News Release

Untangling the impacts of gut bacteria on drug metabolism

Peer-Reviewed Publication

American Association for the Advancement of Science (AAAS)

Individual drugs show variations in how successful or toxic they are, person to person. Now, by observing how varieties of genetically manipulated microbiota in the guts of mice contribute to the metabolization of drugs, researchers have revealed new insights into how these bacterial residents impact overall drug response and effectiveness. Their study provides a new framework by which to disentangle the complex interactions between host and microbiome metabolisms. The results could help enable the development of medications designed to improve treatment success by tailoring them to a patient's gut microbiota. The thriving microbial communities that inhabit the human gut forage and metabolize nearly everything they encounter, including orally administered drugs. As a result, the metabolism of drugs by the host body is influenced by the specific composition of an individual's microbiota, which has been implicated in the wide variations of how successful - or toxic - drugs are among individuals.
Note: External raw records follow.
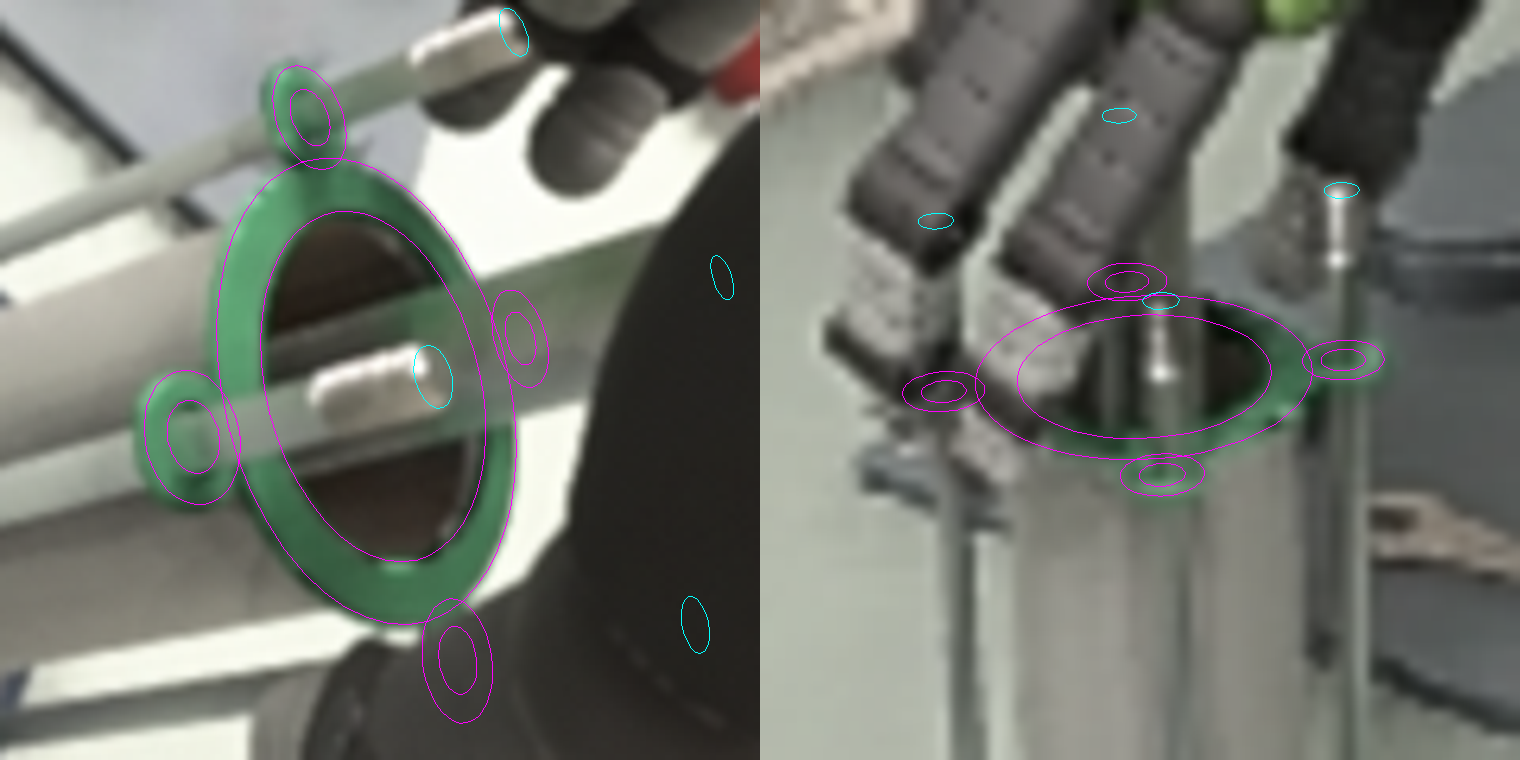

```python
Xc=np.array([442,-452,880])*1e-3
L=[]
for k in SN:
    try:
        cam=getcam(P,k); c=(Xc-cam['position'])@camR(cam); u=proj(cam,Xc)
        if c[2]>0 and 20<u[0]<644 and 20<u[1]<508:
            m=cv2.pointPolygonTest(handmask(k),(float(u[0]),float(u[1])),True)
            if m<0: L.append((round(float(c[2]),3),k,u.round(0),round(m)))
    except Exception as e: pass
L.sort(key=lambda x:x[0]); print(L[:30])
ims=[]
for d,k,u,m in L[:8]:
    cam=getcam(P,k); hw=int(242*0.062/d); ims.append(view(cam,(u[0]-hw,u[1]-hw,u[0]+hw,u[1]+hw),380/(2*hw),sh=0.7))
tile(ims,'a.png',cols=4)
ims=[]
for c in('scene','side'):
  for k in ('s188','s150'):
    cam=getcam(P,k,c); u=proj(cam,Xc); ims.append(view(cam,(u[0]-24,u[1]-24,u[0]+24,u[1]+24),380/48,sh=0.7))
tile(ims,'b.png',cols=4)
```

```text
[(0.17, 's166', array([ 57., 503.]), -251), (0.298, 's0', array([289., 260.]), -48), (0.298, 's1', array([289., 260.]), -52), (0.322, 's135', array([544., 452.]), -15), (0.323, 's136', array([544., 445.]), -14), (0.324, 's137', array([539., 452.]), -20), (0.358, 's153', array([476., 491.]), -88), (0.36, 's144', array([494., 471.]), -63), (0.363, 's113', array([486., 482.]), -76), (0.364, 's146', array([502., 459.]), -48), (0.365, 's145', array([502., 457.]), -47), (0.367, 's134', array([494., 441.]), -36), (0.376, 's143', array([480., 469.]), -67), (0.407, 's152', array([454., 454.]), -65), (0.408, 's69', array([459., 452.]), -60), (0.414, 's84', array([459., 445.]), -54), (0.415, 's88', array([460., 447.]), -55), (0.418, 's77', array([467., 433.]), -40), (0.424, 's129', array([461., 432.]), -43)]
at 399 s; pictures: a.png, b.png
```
However, distinguishing and measuring the microbial contributions to drug metabolism has remained a challenge - particularly if the metabolic processes and products are chemically indistinguishable between the host and microbiome. Michael Zimmerman and colleagues measured the levels of the drug brivudine (BRV) and its known metabolite, bromovinyluracil (BVU), over time and across different tissues within mice inoculated with a variety of gut communities - some complex, some gnotobiotic and some genetically modified. The authors identified a buildup of BVU (known to lead to deadly interactions with other drugs) in the livers of mice with complex biomes, illustrating the contribution of microbiota to drug toxicity. Using this data, Zimmerman et al. developed a pharmacokinetic model, which was able to computationally predict the contributions of both the host and microbiome in the metabolism of other anti-viral and anti-depressant drugs. According to the results of the model, in some scenarios, nearly 70% of drug metabolism could be predicted from the activity of microbiota.